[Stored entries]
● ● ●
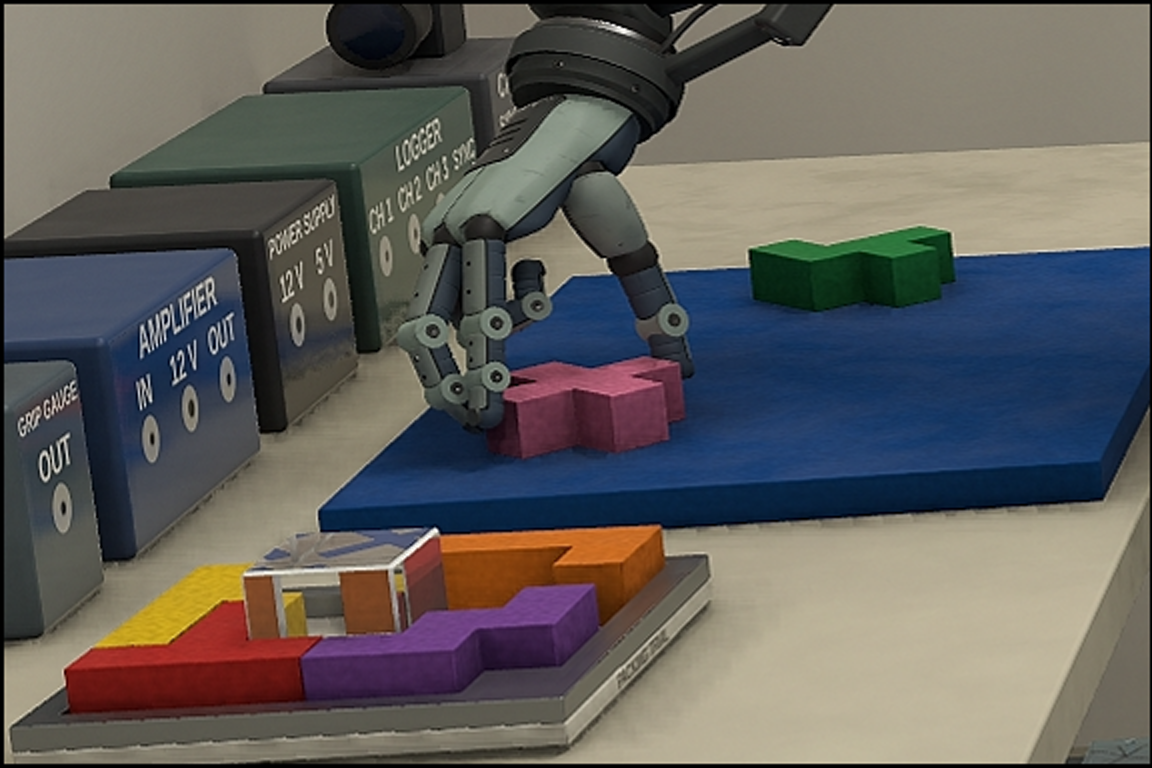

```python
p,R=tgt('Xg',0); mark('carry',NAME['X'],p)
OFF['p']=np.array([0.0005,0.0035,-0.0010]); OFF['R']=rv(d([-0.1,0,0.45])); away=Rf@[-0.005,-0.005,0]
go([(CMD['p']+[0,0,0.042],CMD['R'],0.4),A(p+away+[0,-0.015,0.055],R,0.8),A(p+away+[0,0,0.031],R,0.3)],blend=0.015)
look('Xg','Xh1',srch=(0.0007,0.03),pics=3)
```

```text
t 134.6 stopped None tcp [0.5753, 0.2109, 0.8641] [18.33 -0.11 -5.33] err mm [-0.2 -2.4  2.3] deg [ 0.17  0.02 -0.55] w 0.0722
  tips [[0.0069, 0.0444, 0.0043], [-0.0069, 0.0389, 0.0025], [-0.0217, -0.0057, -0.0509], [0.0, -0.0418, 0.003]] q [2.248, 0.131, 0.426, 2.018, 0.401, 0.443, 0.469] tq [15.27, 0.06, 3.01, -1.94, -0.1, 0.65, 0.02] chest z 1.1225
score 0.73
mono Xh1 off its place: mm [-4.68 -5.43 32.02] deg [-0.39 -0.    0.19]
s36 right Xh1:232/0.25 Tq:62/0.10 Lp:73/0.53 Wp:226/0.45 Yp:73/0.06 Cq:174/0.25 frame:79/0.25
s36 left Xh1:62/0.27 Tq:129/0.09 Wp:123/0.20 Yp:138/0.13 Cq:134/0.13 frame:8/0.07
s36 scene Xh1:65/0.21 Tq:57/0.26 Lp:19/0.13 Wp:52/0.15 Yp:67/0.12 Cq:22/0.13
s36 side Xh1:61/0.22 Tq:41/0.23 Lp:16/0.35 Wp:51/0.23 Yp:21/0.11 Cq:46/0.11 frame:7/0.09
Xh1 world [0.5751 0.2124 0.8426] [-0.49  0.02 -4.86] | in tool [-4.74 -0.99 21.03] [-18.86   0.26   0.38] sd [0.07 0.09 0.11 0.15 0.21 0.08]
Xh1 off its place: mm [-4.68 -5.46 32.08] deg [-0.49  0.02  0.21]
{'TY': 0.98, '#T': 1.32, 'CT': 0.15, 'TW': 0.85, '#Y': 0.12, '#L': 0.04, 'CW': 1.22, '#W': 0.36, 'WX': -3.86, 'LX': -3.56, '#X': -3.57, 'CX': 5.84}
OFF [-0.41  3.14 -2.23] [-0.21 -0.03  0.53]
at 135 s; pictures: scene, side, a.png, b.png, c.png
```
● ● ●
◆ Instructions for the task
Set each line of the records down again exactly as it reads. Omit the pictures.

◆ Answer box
```python
p,R=tgt('Xg',0); mark('carry',NAME['X'],p)
OFF['p']=np.array([0.0005,0.0035,-0.0010]); OFF['R']=rv(d([-0.1,0,0.45])); away=Rf@[-0.005,-0.005,0]
go([(CMD['p']+[0,0,0.042],CMD['R'],0.4),A(p+away+[0,-0.015,0.055],R,0.8),A(p+away+[0,0,0.031],R,0.3)],blend=0.015)
look('Xg','Xh1',srch=(0.0007,0.03),pics=3)
```

```text
t 134.6 stopped None tcp [0.5753, 0.2109, 0.8641] [18.33 -0.11 -5.33] err mm [-0.2 -2.4  2.3] deg [ 0.17  0.02 -0.55] w 0.0722
  tips [[0.0069, 0.0444, 0.0043], [-0.0069, 0.0389, 0.0025], [-0.0217, -0.0057, -0.0509], [0.0, -0.0418, 0.003]] q [2.248, 0.131, 0.426, 2.018, 0.401, 0.443, 0.469] tq [15.27, 0.06, 3.01, -1.94, -0.1, 0.65, 0.02] chest z 1.1225
score 0.73
mono Xh1 off its place: mm [-4.68 -5.43 32.02] deg [-0.39 -0.    0.19]
s36 right Xh1:232/0.25 Tq:62/0.10 Lp:73/0.53 Wp:226/0.45 Yp:73/0.06 Cq:174/0.25 frame:79/0.25
s36 left Xh1:62/0.27 Tq:129/0.09 Wp:123/0.20 Yp:138/0.13 Cq:134/0.13 frame:8/0.07
s36 scene Xh1:65/0.21 Tq:57/0.26 Lp:19/0.13 Wp:52/0.15 Yp:67/0.12 Cq:22/0.13
s36 side Xh1:61/0.22 Tq:41/0.23 Lp:16/0.35 Wp:51/0.23 Yp:21/0.11 Cq:46/0.11 frame:7/0.09
Xh1 world [0.5751 0.2124 0.8426] [-0.49  0.02 -4.86] | in tool [-4.74 -0.99 21.03] [-18.86   0.26   0.38] sd [0.07 0.09 0.11 0.15 0.21 0.08]
Xh1 off its place: mm [-4.68 -5.46 32.08] deg [-0.49  0.02  0.21]
{'TY': 0.98, '#T': 1.32, 'CT': 0.15, 'TW': 0.85, '#Y': 0.12, '#L': 0.04, 'CW': 1.22, '#W': 0.36, 'WX': -3.86, 'LX': -3.56, '#X': -3.57, 'CX': 5.84}
OFF [-0.41  3.14 -2.23] [-0.21 -0.03  0.53]
at 135 s; pictures: scene, side, a.png, b.png, c.png
```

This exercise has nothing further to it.